Wie weit geht die Meinungsfreiheit im Internet?

Eine sehr pauschale und weitgehende Frage. Die Meinungsfreiheit geht online ebenso weit wie offline. Sie findet Ihre Grenze immer dort, wo Rechte Anderer verletzt werden. Beleidigungen sind auch im Netz rechtlich nicht zulässig.

Was ist, im Schutze der Meinungsfreiheit, erlaubt, was ist verboten? Trolle machen sich zB einen ganz besonderen Spaß daraus, anderen Leuten auf die Nerven zu gehen. In der harmlosen Variante kommt es beispielsweise immer wieder vor, dass Fans bevorzugt Foren und Blogs des größten Rivalen besuchen, um die dort Anwesenden zu ärgern. Was darf ein solcherart heimgesuchter Betreiber tun, um sich zu wehren?

Es ist mittlerweile anerkannt, dass der Anbieter über ein sog. virtuelles Hausrecht verfügt und damit auch Nutzer ausschließen, ihnen also ein virtuelle Hausverbot erteilen kann, solange er das nicht willkürlich macht. Wie effektiv er dieses “Hausverbot” dann technisch umsetzen kann, ist allerdings eine andere Frage.

Manche Blogbetreiber haben sich dazu entschieden, nach verbalen Angriffen die IPs von sich anonym wähnenden Kommentatoren öffentlich zu machen. Ist das legal?

Das halte ich für problematisch. Die Datenschützer gehen davon aus, dass IP-Adressen personenbezogene Daten darstellen, was allerdings nicht ganz unumstritten ist. Und die Verarbeitung personenbezogener Daten ist grundsätzlich nur mit Einwilligung des Betroffenen zulässig. Man könnte hier allerdings auch argumentieren, dass diese Datenübermittlung zur Wahrung berechtigter Interessen des Blogs erforderlich ist und keine überwiegenden schutzwürdigen Interessen der Störer entgegenstehen. In diesem Fall erlaubt das Bundesdatenschutzgesetz eine Datenübermittlung.

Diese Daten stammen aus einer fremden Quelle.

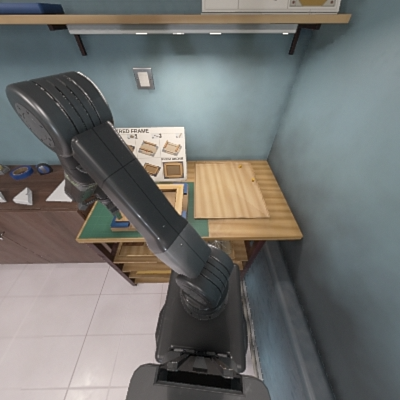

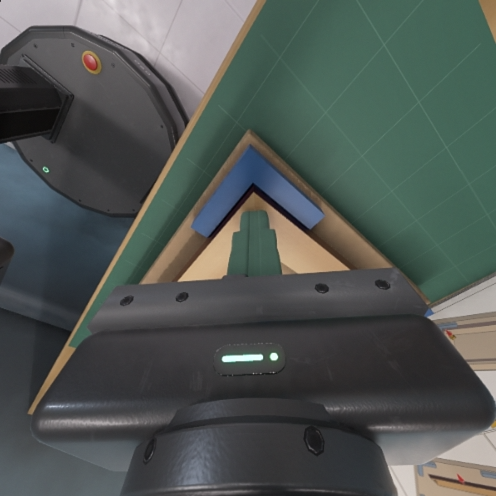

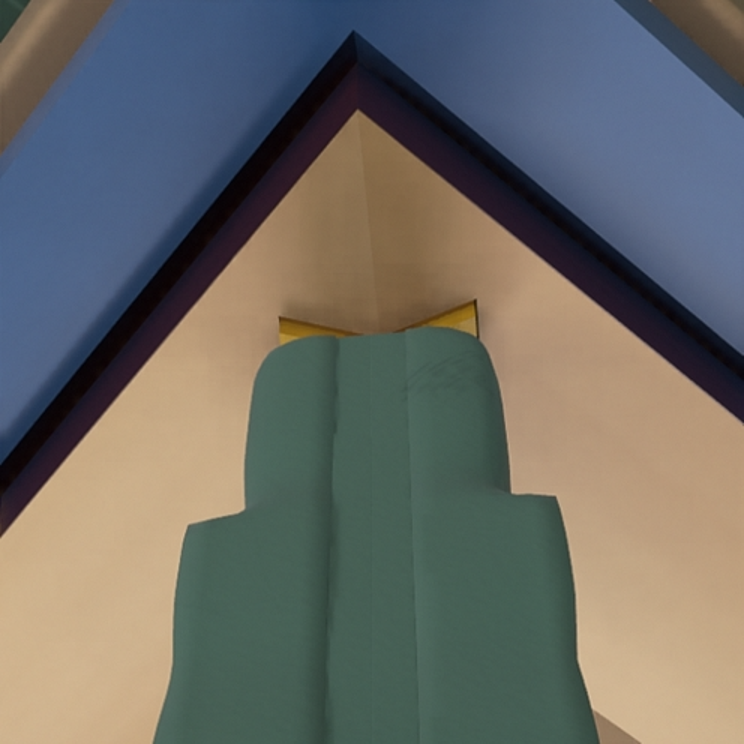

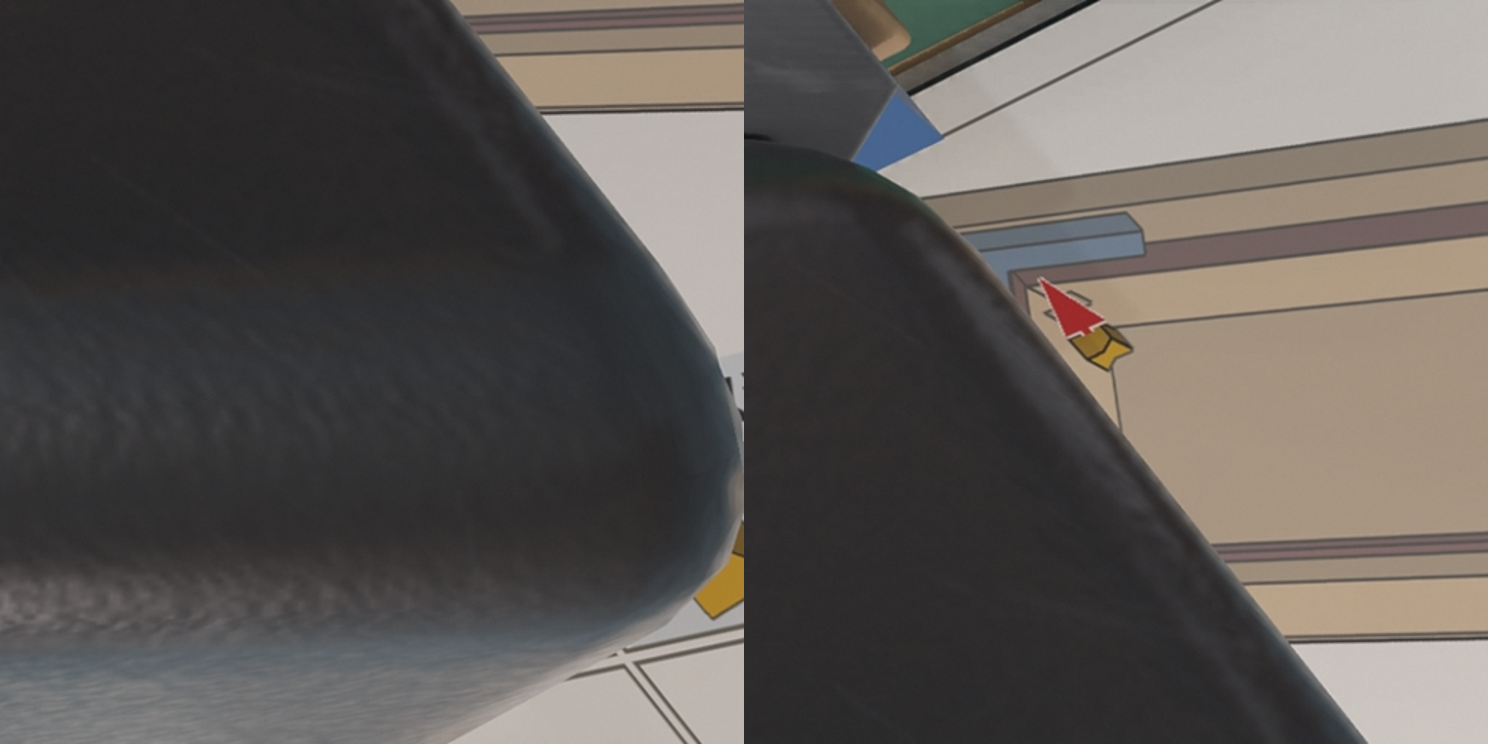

Wie sollte man als Seiten- oder Forenbetreiber aus juristischer Sicht generell mit dem Thema Meinungsfreiheit umgehen? Derzeit wirkt es so, als ob jeder selber entscheiden darf, wie weit Meinungsfreiheit auf seinen Seiten geht. Stimmt dieser Eindruck?

Na ja. Grundrechte wie Meinungsfreiheit sind zunächst einmal Rechte des Bürgers gegenüber dem Staat. Der private Seitenbetreiber ist also nicht unbedingt verpflichtet, alle möglichen Meinungen zu tolerieren. Wenn er allerdings eine allgemeine und für jeden offene Diskussion zulässt, dann darf er sich zumindest nicht willkürlich verhalten. D.h. für das Löschen von Postings muss es einen sachlich nachvollziehbaren Grund geben. Hier ist es hilfreich, wenn man schriftliche Nutzungsbedingungen hat, die allgemein regeln, welche Inhalte auf der Seite nicht geduldet werden.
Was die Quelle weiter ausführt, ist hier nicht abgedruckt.